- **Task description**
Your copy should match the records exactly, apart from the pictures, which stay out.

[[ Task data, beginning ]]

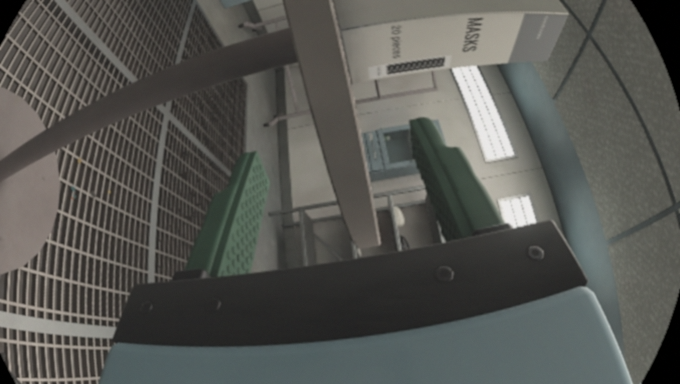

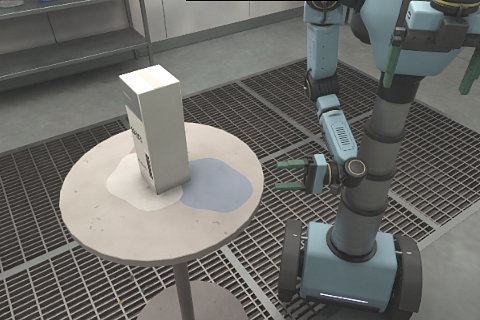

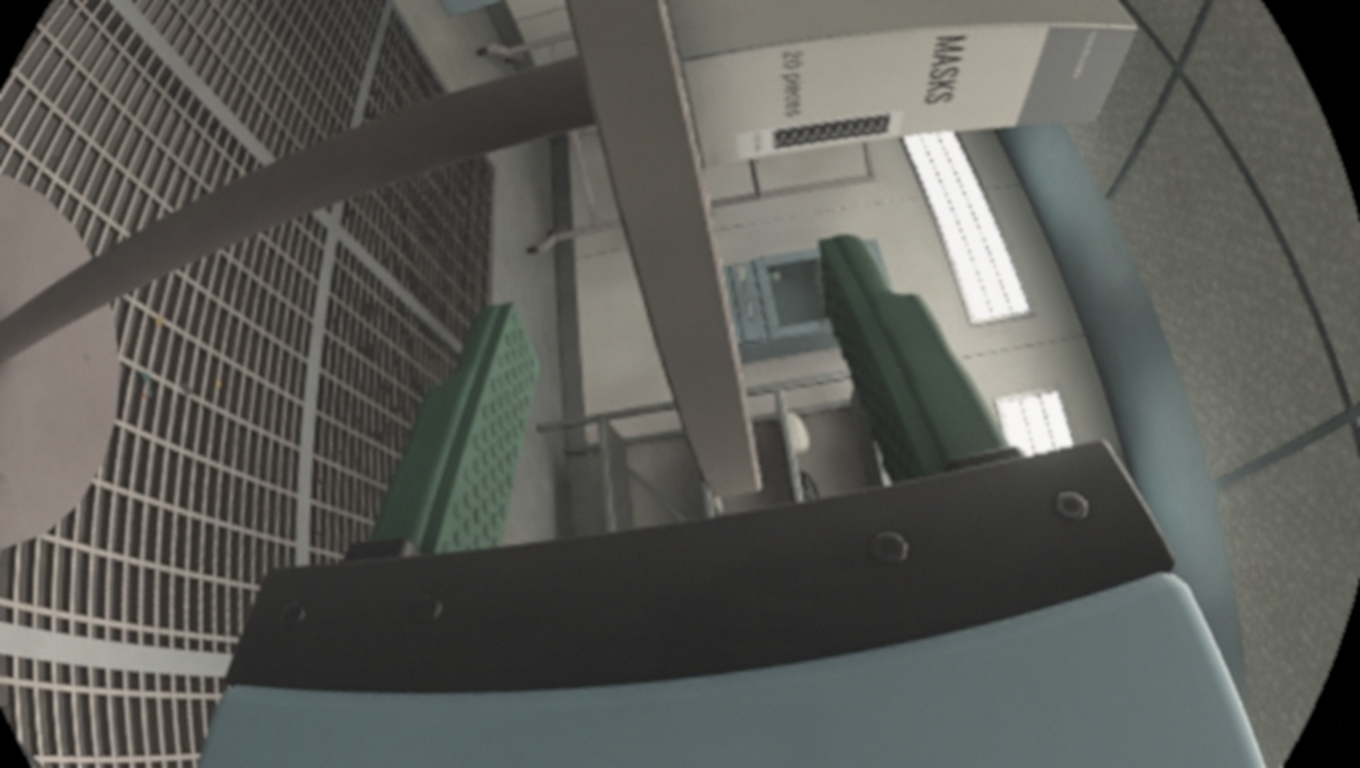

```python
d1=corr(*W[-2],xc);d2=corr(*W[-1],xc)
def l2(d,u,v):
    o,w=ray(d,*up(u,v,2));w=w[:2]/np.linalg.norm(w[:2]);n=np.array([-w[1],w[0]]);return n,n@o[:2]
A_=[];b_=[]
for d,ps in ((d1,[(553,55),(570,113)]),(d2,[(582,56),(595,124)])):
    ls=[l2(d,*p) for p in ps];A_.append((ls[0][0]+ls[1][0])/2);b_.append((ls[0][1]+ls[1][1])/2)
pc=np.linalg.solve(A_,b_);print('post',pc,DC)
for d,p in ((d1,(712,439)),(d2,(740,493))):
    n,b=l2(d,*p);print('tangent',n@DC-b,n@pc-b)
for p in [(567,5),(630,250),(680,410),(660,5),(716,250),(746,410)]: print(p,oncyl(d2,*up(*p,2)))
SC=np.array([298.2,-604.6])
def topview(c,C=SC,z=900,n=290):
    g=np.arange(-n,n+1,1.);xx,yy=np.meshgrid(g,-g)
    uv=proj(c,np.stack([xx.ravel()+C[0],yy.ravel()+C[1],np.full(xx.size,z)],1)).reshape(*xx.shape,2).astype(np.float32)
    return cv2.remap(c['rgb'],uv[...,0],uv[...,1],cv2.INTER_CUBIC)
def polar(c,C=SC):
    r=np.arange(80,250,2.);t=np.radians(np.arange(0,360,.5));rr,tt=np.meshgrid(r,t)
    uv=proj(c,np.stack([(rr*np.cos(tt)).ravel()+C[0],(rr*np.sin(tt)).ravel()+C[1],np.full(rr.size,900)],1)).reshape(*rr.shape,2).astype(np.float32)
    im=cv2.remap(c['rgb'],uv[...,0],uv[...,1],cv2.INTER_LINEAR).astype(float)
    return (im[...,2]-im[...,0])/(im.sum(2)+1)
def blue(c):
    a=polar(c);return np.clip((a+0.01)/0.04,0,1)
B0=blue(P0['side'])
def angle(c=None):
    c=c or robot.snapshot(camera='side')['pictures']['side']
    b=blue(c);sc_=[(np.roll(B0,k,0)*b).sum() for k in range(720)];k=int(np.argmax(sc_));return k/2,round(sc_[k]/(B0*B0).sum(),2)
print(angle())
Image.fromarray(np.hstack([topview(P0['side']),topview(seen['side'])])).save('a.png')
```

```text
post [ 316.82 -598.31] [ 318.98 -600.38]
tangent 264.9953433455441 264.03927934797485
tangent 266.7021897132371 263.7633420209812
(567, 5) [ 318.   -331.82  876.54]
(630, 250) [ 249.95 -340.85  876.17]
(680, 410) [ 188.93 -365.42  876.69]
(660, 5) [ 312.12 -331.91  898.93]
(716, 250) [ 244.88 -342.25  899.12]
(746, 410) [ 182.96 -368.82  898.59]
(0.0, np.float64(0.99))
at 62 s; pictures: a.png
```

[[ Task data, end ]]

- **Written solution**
```python
d1=corr(*W[-2],xc);d2=corr(*W[-1],xc)
def l2(d,u,v):
    o,w=ray(d,*up(u,v,2));w=w[:2]/np.linalg.norm(w[:2]);n=np.array([-w[1],w[0]]);return n,n@o[:2]
A_=[];b_=[]
for d,ps in ((d1,[(553,55),(570,113)]),(d2,[(582,56),(595,124)])):
    ls=[l2(d,*p) for p in ps];A_.append((ls[0][0]+ls[1][0])/2);b_.append((ls[0][1]+ls[1][1])/2)
pc=np.linalg.solve(A_,b_);print('post',pc,DC)
for d,p in ((d1,(712,439)),(d2,(740,493))):
    n,b=l2(d,*p);print('tangent',n@DC-b,n@pc-b)
for p in [(567,5),(630,250),(680,410),(660,5),(716,250),(746,410)]: print(p,oncyl(d2,*up(*p,2)))
SC=np.array([298.2,-604.6])
def topview(c,C=SC,z=900,n=290):
    g=np.arange(-n,n+1,1.);xx,yy=np.meshgrid(g,-g)
    uv=proj(c,np.stack([xx.ravel()+C[0],yy.ravel()+C[1],np.full(xx.size,z)],1)).reshape(*xx.shape,2).astype(np.float32)
    return cv2.remap(c['rgb'],uv[...,0],uv[...,1],cv2.INTER_CUBIC)
def polar(c,C=SC):
    r=np.arange(80,250,2.);t=np.radians(np.arange(0,360,.5));rr,tt=np.meshgrid(r,t)
    uv=proj(c,np.stack([(rr*np.cos(tt)).ravel()+C[0],(rr*np.sin(tt)).ravel()+C[1],np.full(rr.size,900)],1)).reshape(*rr.shape,2).astype(np.float32)
    im=cv2.remap(c['rgb'],uv[...,0],uv[...,1],cv2.INTER_LINEAR).astype(float)
    return (im[...,2]-im[...,0])/(im.sum(2)+1)
def blue(c):
    a=polar(c);return np.clip((a+0.01)/0.04,0,1)
B0=blue(P0['side'])
def angle(c=None):
    c=c or robot.snapshot(camera='side')['pictures']['side']
    b=blue(c);sc_=[(np.roll(B0,k,0)*b).sum() for k in range(720)];k=int(np.argmax(sc_));return k/2,round(sc_[k]/(B0*B0).sum(),2)
print(angle())
Image.fromarray(np.hstack([topview(P0['side']),topview(seen['side'])])).save('a.png')
```

```text
post [ 316.82 -598.31] [ 318.98 -600.38]
tangent 264.9953433455441 264.03927934797485
tangent 266.7021897132371 263.7633420209812
(567, 5) [ 318.   -331.82  876.54]
(630, 250) [ 249.95 -340.85  876.17]
(680, 410) [ 188.93 -365.42  876.69]
(660, 5) [ 312.12 -331.91  898.93]
(716, 250) [ 244.88 -342.25  899.12]
(746, 410) [ 182.96 -368.82  898.59]
(0.0, np.float64(0.99))
at 62 s; pictures: a.png
```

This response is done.